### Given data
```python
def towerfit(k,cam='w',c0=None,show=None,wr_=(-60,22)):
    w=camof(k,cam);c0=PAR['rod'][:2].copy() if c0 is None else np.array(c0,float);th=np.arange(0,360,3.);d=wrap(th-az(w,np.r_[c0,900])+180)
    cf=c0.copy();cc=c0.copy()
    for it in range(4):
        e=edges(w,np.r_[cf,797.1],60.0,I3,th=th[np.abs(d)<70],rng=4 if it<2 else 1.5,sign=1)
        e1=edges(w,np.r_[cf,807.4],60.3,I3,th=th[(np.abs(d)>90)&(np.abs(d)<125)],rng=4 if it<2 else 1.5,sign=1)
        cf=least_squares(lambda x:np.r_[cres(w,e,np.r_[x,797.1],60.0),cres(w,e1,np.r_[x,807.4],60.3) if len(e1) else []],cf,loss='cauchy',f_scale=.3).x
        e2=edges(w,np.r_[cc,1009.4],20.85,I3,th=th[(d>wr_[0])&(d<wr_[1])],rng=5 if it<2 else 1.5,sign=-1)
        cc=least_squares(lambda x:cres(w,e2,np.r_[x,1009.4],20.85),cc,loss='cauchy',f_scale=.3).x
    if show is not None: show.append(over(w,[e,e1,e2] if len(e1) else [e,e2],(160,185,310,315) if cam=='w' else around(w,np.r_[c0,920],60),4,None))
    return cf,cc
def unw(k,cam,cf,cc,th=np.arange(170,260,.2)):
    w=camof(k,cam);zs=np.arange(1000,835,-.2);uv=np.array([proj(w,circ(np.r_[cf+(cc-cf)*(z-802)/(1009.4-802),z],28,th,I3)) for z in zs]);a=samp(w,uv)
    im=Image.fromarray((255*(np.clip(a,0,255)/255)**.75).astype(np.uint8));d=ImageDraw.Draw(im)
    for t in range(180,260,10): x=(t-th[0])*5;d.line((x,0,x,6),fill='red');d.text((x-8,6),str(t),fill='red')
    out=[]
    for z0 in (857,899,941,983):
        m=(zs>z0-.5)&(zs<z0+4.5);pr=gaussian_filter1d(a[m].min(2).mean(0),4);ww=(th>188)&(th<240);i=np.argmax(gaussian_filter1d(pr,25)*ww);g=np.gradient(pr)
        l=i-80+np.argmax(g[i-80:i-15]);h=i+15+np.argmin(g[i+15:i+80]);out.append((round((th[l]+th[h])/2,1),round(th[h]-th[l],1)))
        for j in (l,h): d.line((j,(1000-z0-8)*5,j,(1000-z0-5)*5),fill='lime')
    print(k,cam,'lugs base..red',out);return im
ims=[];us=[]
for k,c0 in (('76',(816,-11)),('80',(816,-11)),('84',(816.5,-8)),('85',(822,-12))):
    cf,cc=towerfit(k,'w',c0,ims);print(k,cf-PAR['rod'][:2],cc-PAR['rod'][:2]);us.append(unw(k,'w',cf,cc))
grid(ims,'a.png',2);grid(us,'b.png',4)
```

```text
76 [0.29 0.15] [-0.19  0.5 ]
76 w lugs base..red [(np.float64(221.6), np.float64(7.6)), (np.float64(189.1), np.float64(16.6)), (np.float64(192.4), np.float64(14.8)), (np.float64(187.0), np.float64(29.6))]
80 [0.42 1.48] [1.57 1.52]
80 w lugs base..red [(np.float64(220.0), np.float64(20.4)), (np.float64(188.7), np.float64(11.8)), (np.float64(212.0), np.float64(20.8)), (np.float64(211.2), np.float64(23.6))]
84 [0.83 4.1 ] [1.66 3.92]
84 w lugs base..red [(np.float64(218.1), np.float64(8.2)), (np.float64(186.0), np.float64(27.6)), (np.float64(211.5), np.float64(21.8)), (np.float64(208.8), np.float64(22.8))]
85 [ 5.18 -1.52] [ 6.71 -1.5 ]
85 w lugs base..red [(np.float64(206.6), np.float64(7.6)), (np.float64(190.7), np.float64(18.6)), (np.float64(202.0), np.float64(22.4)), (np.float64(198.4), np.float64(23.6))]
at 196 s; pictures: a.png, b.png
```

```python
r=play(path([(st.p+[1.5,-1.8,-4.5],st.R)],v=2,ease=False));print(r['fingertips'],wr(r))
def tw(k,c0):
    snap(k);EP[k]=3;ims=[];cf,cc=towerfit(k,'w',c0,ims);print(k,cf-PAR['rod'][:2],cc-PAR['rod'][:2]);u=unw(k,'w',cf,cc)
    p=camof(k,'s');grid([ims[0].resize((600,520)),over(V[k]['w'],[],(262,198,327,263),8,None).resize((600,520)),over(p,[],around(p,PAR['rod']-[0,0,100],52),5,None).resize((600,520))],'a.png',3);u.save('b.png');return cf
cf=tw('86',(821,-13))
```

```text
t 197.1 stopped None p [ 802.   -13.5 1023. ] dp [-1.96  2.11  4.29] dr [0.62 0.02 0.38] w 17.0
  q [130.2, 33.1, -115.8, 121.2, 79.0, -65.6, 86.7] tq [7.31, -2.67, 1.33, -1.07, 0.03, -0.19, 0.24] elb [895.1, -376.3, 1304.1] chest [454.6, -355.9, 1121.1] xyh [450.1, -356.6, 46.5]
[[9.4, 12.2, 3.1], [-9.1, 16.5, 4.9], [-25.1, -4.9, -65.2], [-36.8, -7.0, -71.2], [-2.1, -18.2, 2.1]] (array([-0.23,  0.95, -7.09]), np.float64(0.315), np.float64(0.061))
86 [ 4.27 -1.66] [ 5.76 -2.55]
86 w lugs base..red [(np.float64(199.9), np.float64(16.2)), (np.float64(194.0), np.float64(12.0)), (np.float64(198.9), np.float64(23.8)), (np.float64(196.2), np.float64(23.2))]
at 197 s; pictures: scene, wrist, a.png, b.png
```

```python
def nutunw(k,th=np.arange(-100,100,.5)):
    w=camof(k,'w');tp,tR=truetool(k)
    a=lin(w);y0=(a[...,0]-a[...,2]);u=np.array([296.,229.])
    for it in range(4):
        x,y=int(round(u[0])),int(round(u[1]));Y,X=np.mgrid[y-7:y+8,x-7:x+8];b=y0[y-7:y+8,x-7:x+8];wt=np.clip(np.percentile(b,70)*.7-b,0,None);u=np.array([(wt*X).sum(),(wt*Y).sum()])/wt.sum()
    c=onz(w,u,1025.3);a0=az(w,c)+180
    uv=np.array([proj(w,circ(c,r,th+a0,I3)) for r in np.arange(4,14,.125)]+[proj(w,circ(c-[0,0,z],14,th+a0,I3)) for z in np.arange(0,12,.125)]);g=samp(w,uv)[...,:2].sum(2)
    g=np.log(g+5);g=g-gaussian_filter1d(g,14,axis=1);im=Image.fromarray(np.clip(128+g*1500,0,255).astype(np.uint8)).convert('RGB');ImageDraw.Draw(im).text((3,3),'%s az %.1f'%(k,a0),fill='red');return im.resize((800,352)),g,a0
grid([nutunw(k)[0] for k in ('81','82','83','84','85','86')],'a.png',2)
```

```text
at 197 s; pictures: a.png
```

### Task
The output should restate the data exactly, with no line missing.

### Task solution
```python
def towerfit(k,cam='w',c0=None,show=None,wr_=(-60,22)):
    w=camof(k,cam);c0=PAR['rod'][:2].copy() if c0 is None else np.array(c0,float);th=np.arange(0,360,3.);d=wrap(th-az(w,np.r_[c0,900])+180)
    cf=c0.copy();cc=c0.copy()
    for it in range(4):
        e=edges(w,np.r_[cf,797.1],60.0,I3,th=th[np.abs(d)<70],rng=4 if it<2 else 1.5,sign=1)
        e1=edges(w,np.r_[cf,807.4],60.3,I3,th=th[(np.abs(d)>90)&(np.abs(d)<125)],rng=4 if it<2 else 1.5,sign=1)
        cf=least_squares(lambda x:np.r_[cres(w,e,np.r_[x,797.1],60.0),cres(w,e1,np.r_[x,807.4],60.3) if len(e1) else []],cf,loss='cauchy',f_scale=.3).x
        e2=edges(w,np.r_[cc,1009.4],20.85,I3,th=th[(d>wr_[0])&(d<wr_[1])],rng=5 if it<2 else 1.5,sign=-1)
        cc=least_squares(lambda x:cres(w,e2,np.r_[x,1009.4],20.85),cc,loss='cauchy',f_scale=.3).x
    if show is not None: show.append(over(w,[e,e1,e2] if len(e1) else [e,e2],(160,185,310,315) if cam=='w' else around(w,np.r_[c0,920],60),4,None))
    return cf,cc
def unw(k,cam,cf,cc,th=np.arange(170,260,.2)):
    w=camof(k,cam);zs=np.arange(1000,835,-.2);uv=np.array([proj(w,circ(np.r_[cf+(cc-cf)*(z-802)/(1009.4-802),z],28,th,I3)) for z in zs]);a=samp(w,uv)
    im=Image.fromarray((255*(np.clip(a,0,255)/255)**.75).astype(np.uint8));d=ImageDraw.Draw(im)
    for t in range(180,260,10): x=(t-th[0])*5;d.line((x,0,x,6),fill='red');d.text((x-8,6),str(t),fill='red')
    out=[]
    for z0 in (857,899,941,983):
        m=(zs>z0-.5)&(zs<z0+4.5);pr=gaussian_filter1d(a[m].min(2).mean(0),4);ww=(th>188)&(th<240);i=np.argmax(gaussian_filter1d(pr,25)*ww);g=np.gradient(pr)
        l=i-80+np.argmax(g[i-80:i-15]);h=i+15+np.argmin(g[i+15:i+80]);out.append((round((th[l]+th[h])/2,1),round(th[h]-th[l],1)))
        for j in (l,h): d.line((j,(1000-z0-8)*5,j,(1000-z0-5)*5),fill='lime')
    print(k,cam,'lugs base..red',out);return im
ims=[];us=[]
for k,c0 in (('76',(816,-11)),('80',(816,-11)),('84',(816.5,-8)),('85',(822,-12))):
    cf,cc=towerfit(k,'w',c0,ims);print(k,cf-PAR['rod'][:2],cc-PAR['rod'][:2]);us.append(unw(k,'w',cf,cc))
grid(ims,'a.png',2);grid(us,'b.png',4)
```

```text
76 [0.29 0.15] [-0.19  0.5 ]
76 w lugs base..red [(np.float64(221.6), np.float64(7.6)), (np.float64(189.1), np.float64(16.6)), (np.float64(192.4), np.float64(14.8)), (np.float64(187.0), np.float64(29.6))]
80 [0.42 1.48] [1.57 1.52]
80 w lugs base..red [(np.float64(220.0), np.float64(20.4)), (np.float64(188.7), np.float64(11.8)), (np.float64(212.0), np.float64(20.8)), (np.float64(211.2), np.float64(23.6))]
84 [0.83 4.1 ] [1.66 3.92]
84 w lugs base..red [(np.float64(218.1), np.float64(8.2)), (np.float64(186.0), np.float64(27.6)), (np.float64(211.5), np.float64(21.8)), (np.float64(208.8), np.float64(22.8))]
85 [ 5.18 -1.52] [ 6.71 -1.5 ]
85 w lugs base..red [(np.float64(206.6), np.float64(7.6)), (np.float64(190.7), np.float64(18.6)), (np.float64(202.0), np.float64(22.4)), (np.float64(198.4), np.float64(23.6))]
at 196 s; pictures: a.png, b.png
```

```python
r=play(path([(st.p+[1.5,-1.8,-4.5],st.R)],v=2,ease=False));print(r['fingertips'],wr(r))
def tw(k,c0):
    snap(k);EP[k]=3;ims=[];cf,cc=towerfit(k,'w',c0,ims);print(k,cf-PAR['rod'][:2],cc-PAR['rod'][:2]);u=unw(k,'w',cf,cc)
    p=camof(k,'s');grid([ims[0].resize((600,520)),over(V[k]['w'],[],(262,198,327,263),8,None).resize((600,520)),over(p,[],around(p,PAR['rod']-[0,0,100],52),5,None).resize((600,520))],'a.png',3);u.save('b.png');return cf
cf=tw('86',(821,-13))
```

```text
t 197.1 stopped None p [ 802.   -13.5 1023. ] dp [-1.96  2.11  4.29] dr [0.62 0.02 0.38] w 17.0
  q [130.2, 33.1, -115.8, 121.2, 79.0, -65.6, 86.7] tq [7.31, -2.67, 1.33, -1.07, 0.03, -0.19, 0.24] elb [895.1, -376.3, 1304.1] chest [454.6, -355.9, 1121.1] xyh [450.1, -356.6, 46.5]
[[9.4, 12.2, 3.1], [-9.1, 16.5, 4.9], [-25.1, -4.9, -65.2], [-36.8, -7.0, -71.2], [-2.1, -18.2, 2.1]] (array([-0.23,  0.95, -7.09]), np.float64(0.315), np.float64(0.061))
86 [ 4.27 -1.66] [ 5.76 -2.55]
86 w lugs base..red [(np.float64(199.9), np.float64(16.2)), (np.float64(194.0), np.float64(12.0)), (np.float64(198.9), np.float64(23.8)), (np.float64(196.2), np.float64(23.2))]
at 197 s; pictures: scene, wrist, a.png, b.png
```

```python
def nutunw(k,th=np.arange(-100,100,.5)):
    w=camof(k,'w');tp,tR=truetool(k)
    a=lin(w);y0=(a[...,0]-a[...,2]);u=np.array([296.,229.])
    for it in range(4):
        x,y=int(round(u[0])),int(round(u[1]));Y,X=np.mgrid[y-7:y+8,x-7:x+8];b=y0[y-7:y+8,x-7:x+8];wt=np.clip(np.percentile(b,70)*.7-b,0,None);u=np.array([(wt*X).sum(),(wt*Y).sum()])/wt.sum()
    c=onz(w,u,1025.3);a0=az(w,c)+180
    uv=np.array([proj(w,circ(c,r,th+a0,I3)) for r in np.arange(4,14,.125)]+[proj(w,circ(c-[0,0,z],14,th+a0,I3)) for z in np.arange(0,12,.125)]);g=samp(w,uv)[...,:2].sum(2)
    g=np.log(g+5);g=g-gaussian_filter1d(g,14,axis=1);im=Image.fromarray(np.clip(128+g*1500,0,255).astype(np.uint8)).convert('RGB');ImageDraw.Draw(im).text((3,3),'%s az %.1f'%(k,a0),fill='red');return im.resize((800,352)),g,a0
grid([nutunw(k)[0] for k in ('81','82','83','84','85','86')],'a.png',2)
```

```text
at 197 s; pictures: a.png
```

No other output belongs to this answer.